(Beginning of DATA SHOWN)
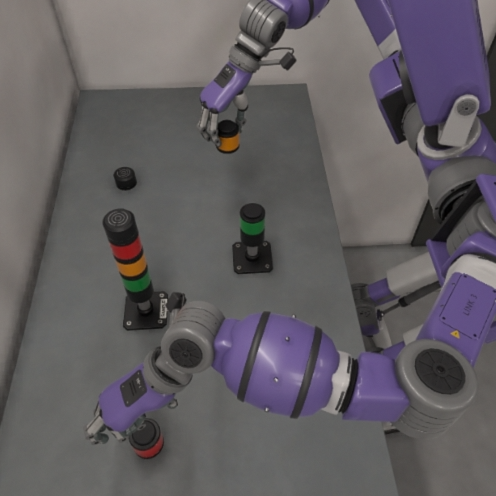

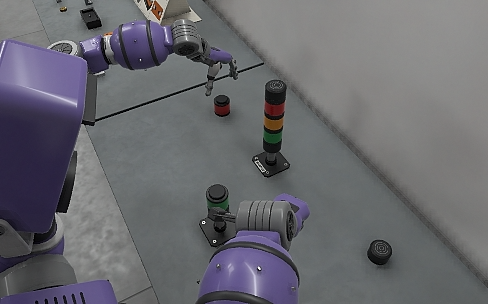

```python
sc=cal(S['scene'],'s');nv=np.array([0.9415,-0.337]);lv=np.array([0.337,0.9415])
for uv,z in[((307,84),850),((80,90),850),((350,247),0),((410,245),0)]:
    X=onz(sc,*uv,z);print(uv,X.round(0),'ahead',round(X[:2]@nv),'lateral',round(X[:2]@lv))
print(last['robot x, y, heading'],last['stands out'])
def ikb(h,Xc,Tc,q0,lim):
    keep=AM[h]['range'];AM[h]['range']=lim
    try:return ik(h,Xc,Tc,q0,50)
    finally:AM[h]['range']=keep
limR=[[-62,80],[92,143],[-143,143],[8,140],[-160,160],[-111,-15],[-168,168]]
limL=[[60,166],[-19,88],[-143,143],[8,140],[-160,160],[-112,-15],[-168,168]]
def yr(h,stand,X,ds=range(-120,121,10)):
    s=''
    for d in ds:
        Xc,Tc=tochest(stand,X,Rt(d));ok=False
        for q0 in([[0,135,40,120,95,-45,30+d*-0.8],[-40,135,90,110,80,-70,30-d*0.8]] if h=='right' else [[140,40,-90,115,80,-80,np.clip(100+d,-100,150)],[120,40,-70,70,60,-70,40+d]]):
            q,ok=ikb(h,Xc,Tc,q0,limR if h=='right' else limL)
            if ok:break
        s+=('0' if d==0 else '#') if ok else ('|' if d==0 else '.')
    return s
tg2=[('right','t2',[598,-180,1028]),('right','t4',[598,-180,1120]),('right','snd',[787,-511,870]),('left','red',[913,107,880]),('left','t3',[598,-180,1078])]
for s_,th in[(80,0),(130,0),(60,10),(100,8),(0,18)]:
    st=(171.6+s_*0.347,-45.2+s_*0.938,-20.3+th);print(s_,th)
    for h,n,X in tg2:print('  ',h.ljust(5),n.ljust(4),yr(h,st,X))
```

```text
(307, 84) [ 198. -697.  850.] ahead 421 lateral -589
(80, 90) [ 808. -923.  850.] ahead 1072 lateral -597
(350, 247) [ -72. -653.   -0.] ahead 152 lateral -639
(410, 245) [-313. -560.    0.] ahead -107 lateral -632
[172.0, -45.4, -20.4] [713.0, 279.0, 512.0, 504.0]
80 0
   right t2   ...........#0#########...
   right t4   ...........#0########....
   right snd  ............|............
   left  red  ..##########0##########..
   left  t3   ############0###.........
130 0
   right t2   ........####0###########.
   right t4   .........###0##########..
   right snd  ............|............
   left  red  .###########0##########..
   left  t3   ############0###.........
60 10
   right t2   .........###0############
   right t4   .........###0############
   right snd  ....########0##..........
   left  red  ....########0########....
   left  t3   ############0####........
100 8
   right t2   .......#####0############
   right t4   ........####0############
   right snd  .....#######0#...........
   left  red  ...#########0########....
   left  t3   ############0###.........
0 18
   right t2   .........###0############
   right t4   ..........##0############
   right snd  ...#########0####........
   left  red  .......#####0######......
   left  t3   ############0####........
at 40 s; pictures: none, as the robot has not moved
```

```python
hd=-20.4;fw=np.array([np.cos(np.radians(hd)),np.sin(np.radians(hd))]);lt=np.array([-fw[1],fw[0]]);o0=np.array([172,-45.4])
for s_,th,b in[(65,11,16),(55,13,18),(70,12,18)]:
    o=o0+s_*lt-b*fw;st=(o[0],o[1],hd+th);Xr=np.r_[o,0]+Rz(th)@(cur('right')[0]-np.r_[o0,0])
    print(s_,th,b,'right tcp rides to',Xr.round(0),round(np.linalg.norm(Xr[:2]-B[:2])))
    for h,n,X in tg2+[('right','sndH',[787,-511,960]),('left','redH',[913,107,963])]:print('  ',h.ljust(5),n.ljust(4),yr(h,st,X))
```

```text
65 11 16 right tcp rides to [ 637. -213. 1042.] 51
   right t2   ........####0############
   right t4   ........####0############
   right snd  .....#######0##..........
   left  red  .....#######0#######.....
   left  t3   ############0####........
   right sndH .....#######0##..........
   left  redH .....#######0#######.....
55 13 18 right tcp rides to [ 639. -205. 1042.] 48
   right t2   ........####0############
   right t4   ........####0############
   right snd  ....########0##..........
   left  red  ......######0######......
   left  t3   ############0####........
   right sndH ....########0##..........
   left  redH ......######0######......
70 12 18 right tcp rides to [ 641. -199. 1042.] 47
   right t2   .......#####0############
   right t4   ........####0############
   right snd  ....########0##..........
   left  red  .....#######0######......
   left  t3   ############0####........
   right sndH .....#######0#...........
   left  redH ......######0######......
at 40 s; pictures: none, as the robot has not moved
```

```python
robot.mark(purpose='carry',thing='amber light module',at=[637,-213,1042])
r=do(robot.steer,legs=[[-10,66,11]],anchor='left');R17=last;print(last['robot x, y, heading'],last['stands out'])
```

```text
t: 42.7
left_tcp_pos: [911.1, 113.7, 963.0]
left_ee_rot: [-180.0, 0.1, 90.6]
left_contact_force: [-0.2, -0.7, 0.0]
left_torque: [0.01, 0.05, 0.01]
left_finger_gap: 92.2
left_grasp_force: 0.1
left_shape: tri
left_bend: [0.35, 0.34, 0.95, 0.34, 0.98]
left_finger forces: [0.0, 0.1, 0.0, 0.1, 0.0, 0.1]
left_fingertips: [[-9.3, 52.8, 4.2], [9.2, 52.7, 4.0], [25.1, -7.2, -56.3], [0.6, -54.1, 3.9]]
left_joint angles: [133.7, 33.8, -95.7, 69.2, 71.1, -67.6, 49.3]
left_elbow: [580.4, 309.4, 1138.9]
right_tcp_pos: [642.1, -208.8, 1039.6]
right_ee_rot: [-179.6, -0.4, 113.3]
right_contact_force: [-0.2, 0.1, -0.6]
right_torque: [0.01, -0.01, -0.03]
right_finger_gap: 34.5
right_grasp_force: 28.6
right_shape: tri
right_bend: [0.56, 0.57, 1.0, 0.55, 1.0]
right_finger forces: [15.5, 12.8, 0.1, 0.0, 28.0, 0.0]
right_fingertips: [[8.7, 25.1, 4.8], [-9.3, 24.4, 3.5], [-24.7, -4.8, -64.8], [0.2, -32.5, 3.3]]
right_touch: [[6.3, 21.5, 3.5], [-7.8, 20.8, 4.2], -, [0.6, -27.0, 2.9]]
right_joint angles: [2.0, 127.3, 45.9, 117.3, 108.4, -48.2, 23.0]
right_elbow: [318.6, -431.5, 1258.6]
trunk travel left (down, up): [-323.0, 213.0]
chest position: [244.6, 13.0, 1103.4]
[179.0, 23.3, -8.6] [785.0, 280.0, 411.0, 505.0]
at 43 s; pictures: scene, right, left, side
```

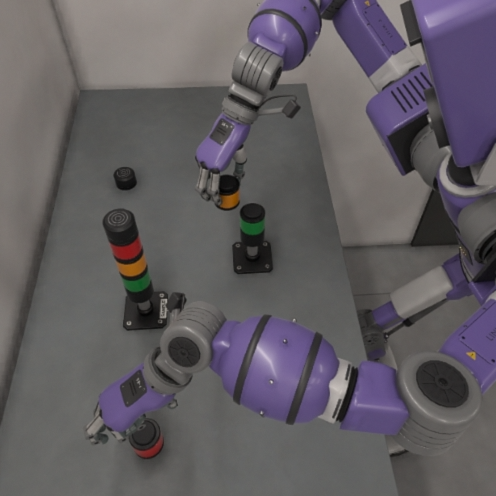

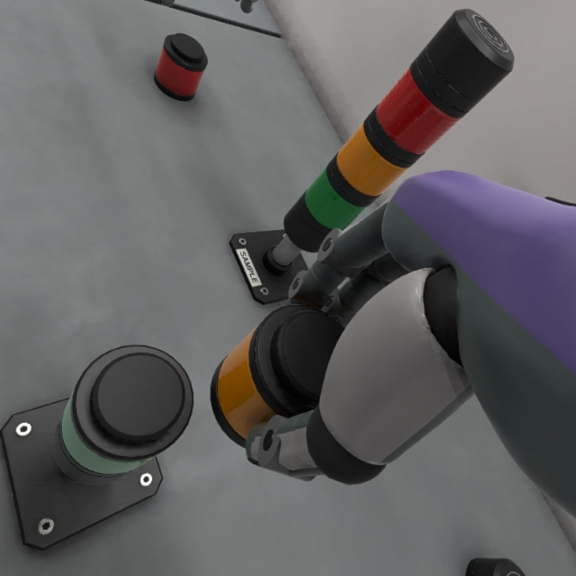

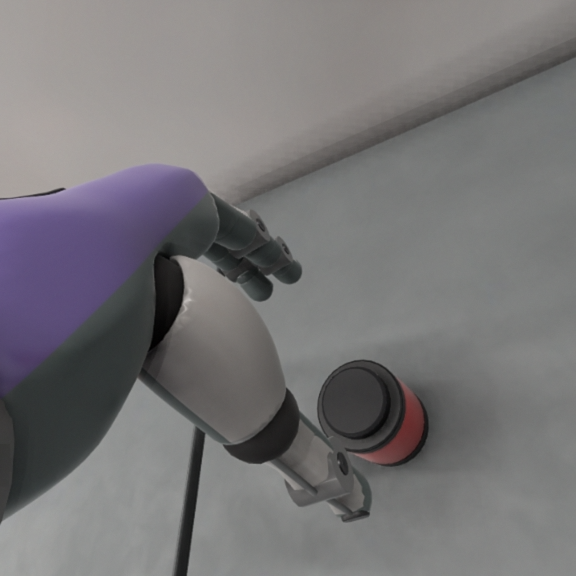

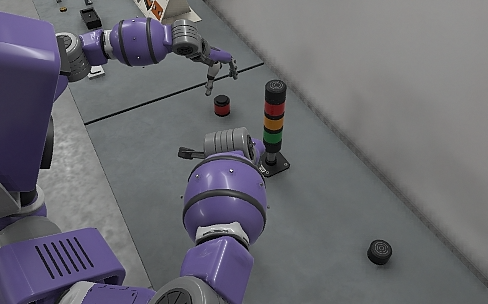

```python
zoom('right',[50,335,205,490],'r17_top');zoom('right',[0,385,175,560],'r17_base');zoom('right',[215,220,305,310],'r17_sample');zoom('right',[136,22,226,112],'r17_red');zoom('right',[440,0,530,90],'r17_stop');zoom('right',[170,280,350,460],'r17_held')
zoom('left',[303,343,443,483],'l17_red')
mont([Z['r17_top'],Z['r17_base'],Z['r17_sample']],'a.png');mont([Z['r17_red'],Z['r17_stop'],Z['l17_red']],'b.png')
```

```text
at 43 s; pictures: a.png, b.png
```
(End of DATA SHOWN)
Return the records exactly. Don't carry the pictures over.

```python
sc=cal(S['scene'],'s');nv=np.array([0.9415,-0.337]);lv=np.array([0.337,0.9415])
for uv,z in[((307,84),850),((80,90),850),((350,247),0),((410,245),0)]:
    X=onz(sc,*uv,z);print(uv,X.round(0),'ahead',round(X[:2]@nv),'lateral',round(X[:2]@lv))
print(last['robot x, y, heading'],last['stands out'])
def ikb(h,Xc,Tc,q0,lim):
    keep=AM[h]['range'];AM[h]['range']=lim
    try:return ik(h,Xc,Tc,q0,50)
    finally:AM[h]['range']=keep
limR=[[-62,80],[92,143],[-143,143],[8,140],[-160,160],[-111,-15],[-168,168]]
limL=[[60,166],[-19,88],[-143,143],[8,140],[-160,160],[-112,-15],[-168,168]]
def yr(h,stand,X,ds=range(-120,121,10)):
    s=''
    for d in ds:
        Xc,Tc=tochest(stand,X,Rt(d));ok=False
        for q0 in([[0,135,40,120,95,-45,30+d*-0.8],[-40,135,90,110,80,-70,30-d*0.8]] if h=='right' else [[140,40,-90,115,80,-80,np.clip(100+d,-100,150)],[120,40,-70,70,60,-70,40+d]]):
            q,ok=ikb(h,Xc,Tc,q0,limR if h=='right' else limL)
            if ok:break
        s+=('0' if d==0 else '#') if ok else ('|' if d==0 else '.')
    return s
tg2=[('right','t2',[598,-180,1028]),('right','t4',[598,-180,1120]),('right','snd',[787,-511,870]),('left','red',[913,107,880]),('left','t3',[598,-180,1078])]
for s_,th in[(80,0),(130,0),(60,10),(100,8),(0,18)]:
    st=(171.6+s_*0.347,-45.2+s_*0.938,-20.3+th);print(s_,th)
    for h,n,X in tg2:print('  ',h.ljust(5),n.ljust(4),yr(h,st,X))
```

```text
(307, 84) [ 198. -697.  850.] ahead 421 lateral -589
(80, 90) [ 808. -923.  850.] ahead 1072 lateral -597
(350, 247) [ -72. -653.   -0.] ahead 152 lateral -639
(410, 245) [-313. -560.    0.] ahead -107 lateral -632
[172.0, -45.4, -20.4] [713.0, 279.0, 512.0, 504.0]
80 0
   right t2   ...........#0#########...
   right t4   ...........#0########....
   right snd  ............|............
   left  red  ..##########0##########..
   left  t3   ############0###.........
130 0
   right t2   ........####0###########.
   right t4   .........###0##########..
   right snd  ............|............
   left  red  .###########0##########..
   left  t3   ############0###.........
60 10
   right t2   .........###0############
   right t4   .........###0############
   right snd  ....########0##..........
   left  red  ....########0########....
   left  t3   ############0####........
100 8
   right t2   .......#####0############
   right t4   ........####0############
   right snd  .....#######0#...........
   left  red  ...#########0########....
   left  t3   ############0###.........
0 18
   right t2   .........###0############
   right t4   ..........##0############
   right snd  ...#########0####........
   left  red  .......#####0######......
   left  t3   ############0####........
at 40 s; pictures: none, as the robot has not moved
```

```python
hd=-20.4;fw=np.array([np.cos(np.radians(hd)),np.sin(np.radians(hd))]);lt=np.array([-fw[1],fw[0]]);o0=np.array([172,-45.4])
for s_,th,b in[(65,11,16),(55,13,18),(70,12,18)]:
    o=o0+s_*lt-b*fw;st=(o[0],o[1],hd+th);Xr=np.r_[o,0]+Rz(th)@(cur('right')[0]-np.r_[o0,0])
    print(s_,th,b,'right tcp rides to',Xr.round(0),round(np.linalg.norm(Xr[:2]-B[:2])))
    for h,n,X in tg2+[('right','sndH',[787,-511,960]),('left','redH',[913,107,963])]:print('  ',h.ljust(5),n.ljust(4),yr(h,st,X))
```

```text
65 11 16 right tcp rides to [ 637. -213. 1042.] 51
   right t2   ........####0############
   right t4   ........####0############
   right snd  .....#######0##..........
   left  red  .....#######0#######.....
   left  t3   ############0####........
   right sndH .....#######0##..........
   left  redH .....#######0#######.....
55 13 18 right tcp rides to [ 639. -205. 1042.] 48
   right t2   ........####0############
   right t4   ........####0############
   right snd  ....########0##..........
   left  red  ......######0######......
   left  t3   ############0####........
   right sndH ....########0##..........
   left  redH ......######0######......
70 12 18 right tcp rides to [ 641. -199. 1042.] 47
   right t2   .......#####0############
   right t4   ........####0############
   right snd  ....########0##..........
   left  red  .....#######0######......
   left  t3   ############0####........
   right sndH .....#######0#...........
   left  redH ......######0######......
at 40 s; pictures: none, as the robot has not moved
```

```python
robot.mark(purpose='carry',thing='amber light module',at=[637,-213,1042])
r=do(robot.steer,legs=[[-10,66,11]],anchor='left');R17=last;print(last['robot x, y, heading'],last['stands out'])
```

```text
t: 42.7
left_tcp_pos: [911.1, 113.7, 963.0]
left_ee_rot: [-180.0, 0.1, 90.6]
left_contact_force: [-0.2, -0.7, 0.0]
left_torque: [0.01, 0.05, 0.01]
left_finger_gap: 92.2
left_grasp_force: 0.1
left_shape: tri
left_bend: [0.35, 0.34, 0.95, 0.34, 0.98]
left_finger forces: [0.0, 0.1, 0.0, 0.1, 0.0, 0.1]
left_fingertips: [[-9.3, 52.8, 4.2], [9.2, 52.7, 4.0], [25.1, -7.2, -56.3], [0.6, -54.1, 3.9]]
left_joint angles: [133.7, 33.8, -95.7, 69.2, 71.1, -67.6, 49.3]
left_elbow: [580.4, 309.4, 1138.9]
right_tcp_pos: [642.1, -208.8, 1039.6]
right_ee_rot: [-179.6, -0.4, 113.3]
right_contact_force: [-0.2, 0.1, -0.6]
right_torque: [0.01, -0.01, -0.03]
right_finger_gap: 34.5
right_grasp_force: 28.6
right_shape: tri
right_bend: [0.56, 0.57, 1.0, 0.55, 1.0]
right_finger forces: [15.5, 12.8, 0.1, 0.0, 28.0, 0.0]
right_fingertips: [[8.7, 25.1, 4.8], [-9.3, 24.4, 3.5], [-24.7, -4.8, -64.8], [0.2, -32.5, 3.3]]
right_touch: [[6.3, 21.5, 3.5], [-7.8, 20.8, 4.2], -, [0.6, -27.0, 2.9]]
right_joint angles: [2.0, 127.3, 45.9, 117.3, 108.4, -48.2, 23.0]
right_elbow: [318.6, -431.5, 1258.6]
trunk travel left (down, up): [-323.0, 213.0]
chest position: [244.6, 13.0, 1103.4]
[179.0, 23.3, -8.6] [785.0, 280.0, 411.0, 505.0]
at 43 s; pictures: scene, right, left, side
```





```python
zoom('right',[50,335,205,490],'r17_top');zoom('right',[0,385,175,560],'r17_base');zoom('right',[215,220,305,310],'r17_sample');zoom('right',[136,22,226,112],'r17_red');zoom('right',[440,0,530,90],'r17_stop');zoom('right',[170,280,350,460],'r17_held')
zoom('left',[303,343,443,483],'l17_red')
mont([Z['r17_top'],Z['r17_base'],Z['r17_sample']],'a.png');mont([Z['r17_red'],Z['r17_stop'],Z['l17_red']],'b.png')
```

```text
at 43 s; pictures: a.png, b.png
```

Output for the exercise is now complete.